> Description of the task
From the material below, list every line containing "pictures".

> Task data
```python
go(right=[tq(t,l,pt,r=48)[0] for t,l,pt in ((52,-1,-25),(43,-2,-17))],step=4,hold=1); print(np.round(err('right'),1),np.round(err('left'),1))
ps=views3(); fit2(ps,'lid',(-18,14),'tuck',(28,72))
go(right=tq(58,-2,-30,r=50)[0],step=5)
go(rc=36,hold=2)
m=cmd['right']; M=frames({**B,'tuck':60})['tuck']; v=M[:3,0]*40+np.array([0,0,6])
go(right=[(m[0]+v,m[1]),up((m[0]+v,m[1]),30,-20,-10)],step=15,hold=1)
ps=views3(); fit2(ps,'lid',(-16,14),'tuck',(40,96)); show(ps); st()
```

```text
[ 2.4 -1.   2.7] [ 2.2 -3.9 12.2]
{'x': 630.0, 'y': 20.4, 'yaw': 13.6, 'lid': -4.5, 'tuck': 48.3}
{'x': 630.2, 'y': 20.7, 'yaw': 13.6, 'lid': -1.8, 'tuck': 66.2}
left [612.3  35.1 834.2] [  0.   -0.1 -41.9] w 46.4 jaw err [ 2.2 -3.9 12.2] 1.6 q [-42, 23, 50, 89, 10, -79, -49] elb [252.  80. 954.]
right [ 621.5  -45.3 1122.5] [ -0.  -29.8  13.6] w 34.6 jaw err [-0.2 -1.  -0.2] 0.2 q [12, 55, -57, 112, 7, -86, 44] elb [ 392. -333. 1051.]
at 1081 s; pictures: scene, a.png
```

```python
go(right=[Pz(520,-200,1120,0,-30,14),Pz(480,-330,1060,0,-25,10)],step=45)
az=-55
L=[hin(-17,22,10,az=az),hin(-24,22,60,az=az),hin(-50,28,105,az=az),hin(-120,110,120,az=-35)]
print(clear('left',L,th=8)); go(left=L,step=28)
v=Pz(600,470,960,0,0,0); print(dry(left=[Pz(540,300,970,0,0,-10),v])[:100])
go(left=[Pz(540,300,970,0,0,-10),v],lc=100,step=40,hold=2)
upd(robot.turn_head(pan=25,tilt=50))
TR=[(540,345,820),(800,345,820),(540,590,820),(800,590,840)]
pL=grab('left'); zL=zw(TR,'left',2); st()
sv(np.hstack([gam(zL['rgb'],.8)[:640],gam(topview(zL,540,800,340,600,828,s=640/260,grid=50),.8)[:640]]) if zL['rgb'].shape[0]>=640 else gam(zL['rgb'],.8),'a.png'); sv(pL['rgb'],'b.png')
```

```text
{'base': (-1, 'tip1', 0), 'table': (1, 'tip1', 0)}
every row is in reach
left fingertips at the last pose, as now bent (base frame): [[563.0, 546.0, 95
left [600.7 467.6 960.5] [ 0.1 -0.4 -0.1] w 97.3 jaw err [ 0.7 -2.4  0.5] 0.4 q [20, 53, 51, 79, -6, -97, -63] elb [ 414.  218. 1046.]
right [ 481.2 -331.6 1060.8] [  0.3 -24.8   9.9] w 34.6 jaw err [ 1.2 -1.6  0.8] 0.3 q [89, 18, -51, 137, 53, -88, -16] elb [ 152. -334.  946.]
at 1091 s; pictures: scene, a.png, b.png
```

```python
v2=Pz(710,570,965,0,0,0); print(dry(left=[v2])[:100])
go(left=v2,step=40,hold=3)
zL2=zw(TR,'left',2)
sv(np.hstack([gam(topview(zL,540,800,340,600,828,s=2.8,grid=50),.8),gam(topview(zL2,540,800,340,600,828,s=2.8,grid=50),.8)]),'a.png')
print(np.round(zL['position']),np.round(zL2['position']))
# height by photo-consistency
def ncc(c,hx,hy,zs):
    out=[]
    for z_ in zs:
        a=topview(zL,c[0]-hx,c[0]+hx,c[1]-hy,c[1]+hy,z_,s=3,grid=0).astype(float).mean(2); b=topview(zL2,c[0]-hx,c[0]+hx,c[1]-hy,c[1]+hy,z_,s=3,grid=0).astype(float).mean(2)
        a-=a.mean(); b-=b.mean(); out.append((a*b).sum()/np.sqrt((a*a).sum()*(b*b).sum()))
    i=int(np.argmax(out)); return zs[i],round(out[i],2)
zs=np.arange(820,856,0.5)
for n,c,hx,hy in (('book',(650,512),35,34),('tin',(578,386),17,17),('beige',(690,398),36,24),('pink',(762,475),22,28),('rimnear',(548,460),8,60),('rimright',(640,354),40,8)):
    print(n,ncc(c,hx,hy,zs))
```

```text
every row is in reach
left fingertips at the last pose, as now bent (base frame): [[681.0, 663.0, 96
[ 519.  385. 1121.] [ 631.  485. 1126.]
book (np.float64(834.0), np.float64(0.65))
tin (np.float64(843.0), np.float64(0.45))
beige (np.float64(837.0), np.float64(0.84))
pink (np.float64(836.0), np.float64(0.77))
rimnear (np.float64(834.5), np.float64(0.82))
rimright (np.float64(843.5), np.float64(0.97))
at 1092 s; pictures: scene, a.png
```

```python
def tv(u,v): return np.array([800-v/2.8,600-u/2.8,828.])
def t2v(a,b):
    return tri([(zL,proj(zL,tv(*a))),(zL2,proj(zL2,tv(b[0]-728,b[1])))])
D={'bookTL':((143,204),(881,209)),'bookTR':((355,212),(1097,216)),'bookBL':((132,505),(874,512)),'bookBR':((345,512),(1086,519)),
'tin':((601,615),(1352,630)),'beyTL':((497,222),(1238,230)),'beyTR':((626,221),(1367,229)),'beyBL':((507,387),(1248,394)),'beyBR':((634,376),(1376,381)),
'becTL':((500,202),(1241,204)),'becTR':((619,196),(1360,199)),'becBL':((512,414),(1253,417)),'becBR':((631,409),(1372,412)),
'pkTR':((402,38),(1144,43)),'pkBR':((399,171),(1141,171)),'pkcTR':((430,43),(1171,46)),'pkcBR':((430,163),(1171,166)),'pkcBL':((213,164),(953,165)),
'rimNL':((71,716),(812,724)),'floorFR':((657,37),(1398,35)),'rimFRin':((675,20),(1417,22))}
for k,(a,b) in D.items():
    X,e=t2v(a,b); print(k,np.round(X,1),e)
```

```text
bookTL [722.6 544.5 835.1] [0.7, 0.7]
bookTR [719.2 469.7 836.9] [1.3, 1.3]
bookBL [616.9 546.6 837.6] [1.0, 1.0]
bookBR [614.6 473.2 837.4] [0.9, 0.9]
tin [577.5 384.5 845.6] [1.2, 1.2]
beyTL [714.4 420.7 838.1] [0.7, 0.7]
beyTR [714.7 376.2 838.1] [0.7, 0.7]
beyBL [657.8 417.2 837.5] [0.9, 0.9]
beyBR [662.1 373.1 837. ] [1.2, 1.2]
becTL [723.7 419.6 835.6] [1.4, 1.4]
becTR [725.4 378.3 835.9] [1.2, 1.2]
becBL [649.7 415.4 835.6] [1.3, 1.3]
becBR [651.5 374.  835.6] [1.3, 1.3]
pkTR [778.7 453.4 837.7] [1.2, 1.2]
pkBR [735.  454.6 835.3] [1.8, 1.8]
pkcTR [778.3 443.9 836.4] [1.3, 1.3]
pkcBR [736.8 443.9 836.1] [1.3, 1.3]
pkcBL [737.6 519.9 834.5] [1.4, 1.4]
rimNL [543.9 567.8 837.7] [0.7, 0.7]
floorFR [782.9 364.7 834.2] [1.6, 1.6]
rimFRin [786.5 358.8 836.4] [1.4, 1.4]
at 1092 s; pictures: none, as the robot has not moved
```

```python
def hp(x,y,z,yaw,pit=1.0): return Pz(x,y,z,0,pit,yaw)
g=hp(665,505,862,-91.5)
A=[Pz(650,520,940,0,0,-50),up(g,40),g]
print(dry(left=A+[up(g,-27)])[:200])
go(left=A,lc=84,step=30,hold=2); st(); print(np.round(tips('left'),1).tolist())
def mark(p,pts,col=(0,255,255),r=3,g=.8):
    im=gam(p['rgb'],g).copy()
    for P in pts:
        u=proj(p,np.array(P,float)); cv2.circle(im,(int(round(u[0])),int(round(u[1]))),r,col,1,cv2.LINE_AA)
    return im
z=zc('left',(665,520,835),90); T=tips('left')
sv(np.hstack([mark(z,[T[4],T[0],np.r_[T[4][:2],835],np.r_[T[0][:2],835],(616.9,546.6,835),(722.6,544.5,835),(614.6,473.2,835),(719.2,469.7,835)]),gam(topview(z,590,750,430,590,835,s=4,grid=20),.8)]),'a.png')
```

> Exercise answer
at 1081 s; pictures: scene, a.png
at 1091 s; pictures: scene, a.png, b.png
at 1092 s; pictures: scene, a.png
at 1092 s; pictures: none, as the robot has not moved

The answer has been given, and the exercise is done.